Water present below the land surface takes on some of the characteristics of that environment. Rainfall and snowmelt percolating through the soil zone and unsaturated material chemically react with the gases, minerals, and organic compounds that occur naturally in the subsurface. These reactions continue below the water table as the water flows through the aquifer. The result is that the characteristics and composition of the water evolve as it flows through the ground in response to the types of solid and gas phases that the solution encounters and the geochemical reactions that occur between these phases. Part I of this book describes the fundamentals of groundwater geochemistry. Chapter 1 discusses characterization of the water/rock system, and Chapters 2 and 3 discuss solution/gas and water/rock reaction processes. The development of geochemical models to simulate the natural system is described in Chapter 4, while Chapter 5 provides a discussion of the computer codes commonly used to model groundwater geochemical reactions.

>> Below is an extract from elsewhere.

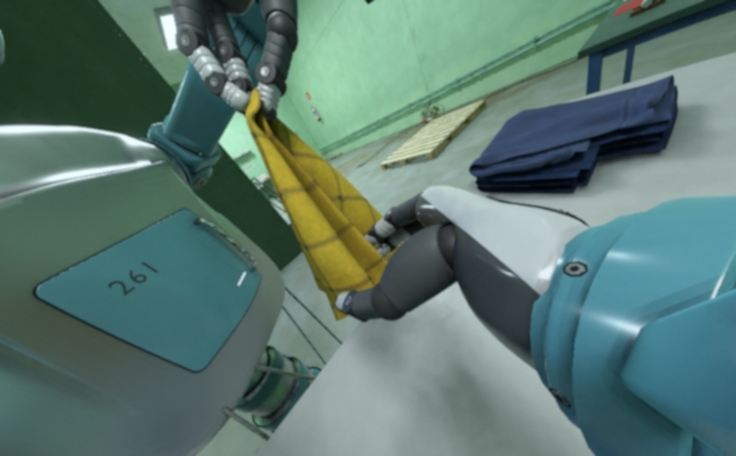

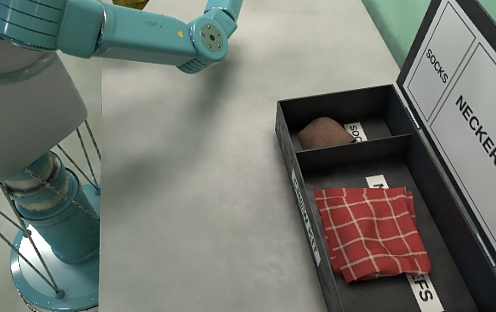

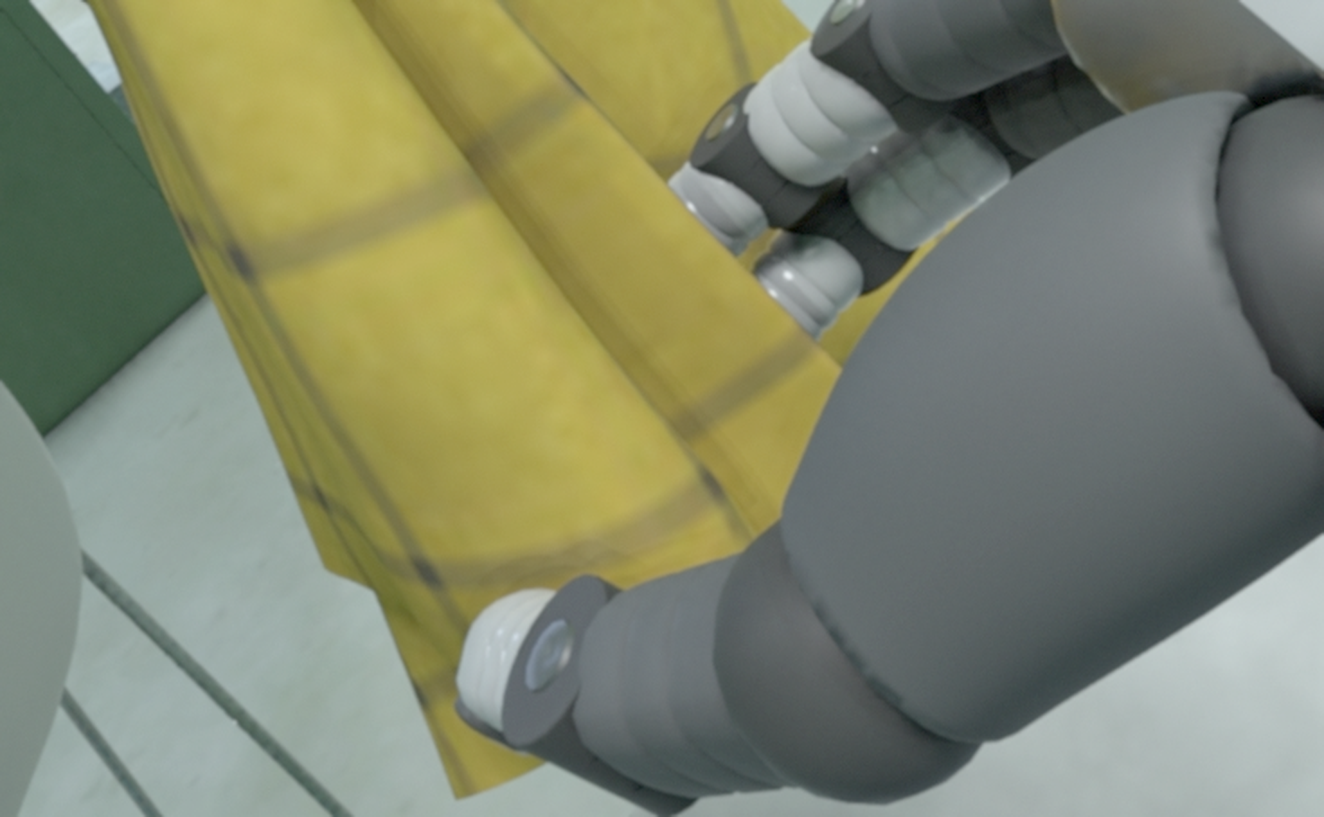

1 The Groundwater Geochemical System
Groundwater supplies drinking water to over half the population of the United States and provides an even greater percentage of the amount of water used for irrigation and industrial purposes.1 Thirty years ago the main use of geochemistry to groundwater was as an aid in differentiating water types in aquifers to help identify and quantify water resources. Today, geochemistry plays a much larger role in groundwater studies because of its importance in characterizing the natural system, understanding contaminant migration, and designing remediation programs. Neglecting the geochemistry component of groundwater contamination may tremendously oversimplify the situation and lead to erroneous conclusions regarding the impact of contamination on the environment and the amount of effort required to remediate the aquifer.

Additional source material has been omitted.